If there are good fresh tomatoes, grate them, leaving the skin.
If not, grind the canned ones with a blender.

Pour the crushed tomatoes into a saucepan, let it simmer and add water to completely cover the meat.

After the water boils, add salt, try and decide - is the broth sour enough? If not, then add something to fix the situation. For example, I took a nar-sharab.
You can do without tomatoes at all, and pour clean water, but then add something sour - for example, tomato paste.
But tomato paste, and the tomatoes themselves, are quite new in cooking, and before the ace-flush was acidified either with apple marshmallow - lavashan, or some other acidic products, up to sour dried fruits.

After the dish has become sour enough, it should be ... sweetened. For example, honey. Take honey with light aromas - this is my advice to you. And there is no honey - well, add sugar.
I know how some chefs get scared of the word "sugar" when it comes to meat dishes. It seems to them that the sugar will make the dish tasteless. What to say, how to dispel doubts associated with a lack of experience? Better to remain silent - time will straighten everything. After all, it was precisely the time and experience that taught the Jews that to get a tasty sauce, first add sour and then sweet.
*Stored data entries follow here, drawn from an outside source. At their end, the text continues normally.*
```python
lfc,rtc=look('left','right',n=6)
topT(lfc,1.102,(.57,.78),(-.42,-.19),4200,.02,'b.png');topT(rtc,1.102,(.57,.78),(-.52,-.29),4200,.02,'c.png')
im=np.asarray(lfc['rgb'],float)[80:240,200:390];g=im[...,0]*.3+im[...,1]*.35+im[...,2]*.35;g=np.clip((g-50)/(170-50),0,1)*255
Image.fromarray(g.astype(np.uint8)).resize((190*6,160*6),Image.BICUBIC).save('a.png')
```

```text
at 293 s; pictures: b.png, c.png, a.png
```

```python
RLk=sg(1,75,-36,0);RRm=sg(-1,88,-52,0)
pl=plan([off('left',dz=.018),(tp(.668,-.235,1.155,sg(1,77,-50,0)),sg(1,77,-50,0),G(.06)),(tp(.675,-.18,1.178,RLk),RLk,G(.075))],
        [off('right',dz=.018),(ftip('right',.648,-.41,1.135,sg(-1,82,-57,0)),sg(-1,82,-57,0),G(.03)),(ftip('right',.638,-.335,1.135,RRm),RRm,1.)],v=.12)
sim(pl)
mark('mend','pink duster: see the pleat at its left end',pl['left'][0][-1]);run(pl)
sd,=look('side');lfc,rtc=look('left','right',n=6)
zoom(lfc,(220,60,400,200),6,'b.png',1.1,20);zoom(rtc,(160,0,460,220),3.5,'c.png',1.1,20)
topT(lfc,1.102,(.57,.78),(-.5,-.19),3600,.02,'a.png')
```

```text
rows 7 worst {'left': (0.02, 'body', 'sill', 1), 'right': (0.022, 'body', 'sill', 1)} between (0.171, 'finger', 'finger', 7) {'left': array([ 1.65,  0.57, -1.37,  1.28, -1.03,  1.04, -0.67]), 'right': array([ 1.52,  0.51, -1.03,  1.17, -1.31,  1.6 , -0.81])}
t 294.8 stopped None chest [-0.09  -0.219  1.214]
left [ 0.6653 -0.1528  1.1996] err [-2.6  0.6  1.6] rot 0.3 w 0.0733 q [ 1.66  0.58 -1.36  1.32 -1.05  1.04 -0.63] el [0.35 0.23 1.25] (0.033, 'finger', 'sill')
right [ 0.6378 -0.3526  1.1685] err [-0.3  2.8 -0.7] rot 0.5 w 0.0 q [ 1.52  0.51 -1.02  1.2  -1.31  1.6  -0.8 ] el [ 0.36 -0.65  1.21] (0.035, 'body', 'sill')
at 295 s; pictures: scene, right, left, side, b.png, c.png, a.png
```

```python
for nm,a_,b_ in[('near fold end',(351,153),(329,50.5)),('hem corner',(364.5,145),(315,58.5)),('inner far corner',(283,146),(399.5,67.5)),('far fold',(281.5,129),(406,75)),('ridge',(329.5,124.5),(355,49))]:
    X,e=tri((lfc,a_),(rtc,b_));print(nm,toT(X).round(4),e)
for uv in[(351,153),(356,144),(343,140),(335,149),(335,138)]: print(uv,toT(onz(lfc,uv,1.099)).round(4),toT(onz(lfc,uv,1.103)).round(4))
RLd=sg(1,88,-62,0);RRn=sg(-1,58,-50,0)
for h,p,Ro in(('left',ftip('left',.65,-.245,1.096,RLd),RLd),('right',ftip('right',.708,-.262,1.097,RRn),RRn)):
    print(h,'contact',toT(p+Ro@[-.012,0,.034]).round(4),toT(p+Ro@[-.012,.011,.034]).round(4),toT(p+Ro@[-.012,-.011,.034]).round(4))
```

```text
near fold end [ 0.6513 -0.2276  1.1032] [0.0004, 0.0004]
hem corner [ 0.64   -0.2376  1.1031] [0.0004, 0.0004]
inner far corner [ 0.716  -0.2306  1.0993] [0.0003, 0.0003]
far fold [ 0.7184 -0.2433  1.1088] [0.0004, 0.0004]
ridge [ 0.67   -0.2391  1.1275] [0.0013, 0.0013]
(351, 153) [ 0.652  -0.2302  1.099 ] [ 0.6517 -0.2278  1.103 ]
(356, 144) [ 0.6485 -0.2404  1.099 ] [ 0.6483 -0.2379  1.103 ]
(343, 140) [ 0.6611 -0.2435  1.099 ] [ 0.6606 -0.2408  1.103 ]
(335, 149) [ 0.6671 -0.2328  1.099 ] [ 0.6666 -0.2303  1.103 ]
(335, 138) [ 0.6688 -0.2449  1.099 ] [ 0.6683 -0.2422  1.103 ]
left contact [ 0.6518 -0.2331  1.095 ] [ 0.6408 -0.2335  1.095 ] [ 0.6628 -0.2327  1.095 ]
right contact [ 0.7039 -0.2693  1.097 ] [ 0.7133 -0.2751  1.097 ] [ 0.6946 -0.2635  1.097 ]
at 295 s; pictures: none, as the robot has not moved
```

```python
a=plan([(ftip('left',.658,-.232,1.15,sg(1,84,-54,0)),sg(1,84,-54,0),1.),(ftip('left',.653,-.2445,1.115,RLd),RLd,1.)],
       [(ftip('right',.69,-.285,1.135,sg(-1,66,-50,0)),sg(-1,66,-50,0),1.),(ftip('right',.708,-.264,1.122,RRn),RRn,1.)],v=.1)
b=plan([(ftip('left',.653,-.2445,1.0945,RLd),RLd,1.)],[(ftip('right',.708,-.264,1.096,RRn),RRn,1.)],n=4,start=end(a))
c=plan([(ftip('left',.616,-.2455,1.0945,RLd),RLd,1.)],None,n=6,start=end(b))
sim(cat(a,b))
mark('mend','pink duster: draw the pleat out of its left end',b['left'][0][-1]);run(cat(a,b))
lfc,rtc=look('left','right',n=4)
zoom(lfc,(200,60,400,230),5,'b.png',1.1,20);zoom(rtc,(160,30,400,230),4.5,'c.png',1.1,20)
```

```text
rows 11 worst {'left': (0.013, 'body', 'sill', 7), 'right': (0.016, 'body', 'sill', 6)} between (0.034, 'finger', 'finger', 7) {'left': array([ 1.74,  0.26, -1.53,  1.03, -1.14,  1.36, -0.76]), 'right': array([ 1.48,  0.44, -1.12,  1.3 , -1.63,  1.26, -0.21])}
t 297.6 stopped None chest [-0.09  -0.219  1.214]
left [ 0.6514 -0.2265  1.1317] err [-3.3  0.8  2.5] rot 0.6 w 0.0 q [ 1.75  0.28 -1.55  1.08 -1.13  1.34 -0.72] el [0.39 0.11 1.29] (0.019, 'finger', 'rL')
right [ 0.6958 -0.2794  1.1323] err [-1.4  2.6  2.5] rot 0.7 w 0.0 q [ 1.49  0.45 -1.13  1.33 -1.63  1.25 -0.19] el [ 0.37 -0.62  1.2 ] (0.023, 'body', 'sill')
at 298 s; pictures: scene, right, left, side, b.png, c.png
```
Time, experience and frugality have taught the Jews how to turn a fairly thin broth into a thick and satisfying sauce.
Probably, someone once just crumbled bread into a plate, as many do when they want to eat only soup, but at the same time they should be full. But, most likely, this method goes back to much more ancient dishes, from where the Russian Turya, and the Iranian-Turkic khalim, and the Maghreb harris have their roots. Indeed, the first way to consume cereals was probably adding them to a meat brew, and adding bread is a later modernization and, at the same time, a way of using stale bread. I have seen descriptions of sweet and sour sauce, where even flour was used as a thickener. That is, human experience has consistently passed along the path of grain - cereals - flour - bread.

But the most surprising thing is the addition of grated honey-gingerbread to the ice-flush, not brown bread without a crust. Can you imagine this picture? Someone brought an expensive present to the family - a printed gingerbread. It was shown to children for a long time, demanding obedience and diligence from them in their studies, and then, one fine day, a mother or grandfather with the exclamation "so don't get anyone else!" rubbed this almost icon into a pot of meat!
So what? Here is bread for you, here is honey for you, here is ginger for you (which I added at the very beginning) and everything will get to the right place - we’ll eat it anyway, children? No need to cry, but stir in a saucepan until the bones and meat grind the gingerbread or bread into a homogeneous mass.

You'd be surprised how much bread you can crumble into one pan until you get the thick sauce you need it to! Now the time has come for prunes and something needs to be done to prevent the sauce and meat from burning. The thicker the contents of the pan, the worse the heat is distributed over the contents by convection. Therefore, either put the divider, or completely put the dish into the oven, preheated to 100-120C. But sometimes you still have to mix, if only for the sake of not cutting off the oil and the sauce remains homogeneous. When the prunes have softened, when the sauce becomes smooth and turns a deep red color, you are ready to go.

You can serve. Meat and prunes are served separately, and the sauce is served separately.

After they have eaten the meat, they proceed to the sauce, which is eaten by dipping ... bread in it.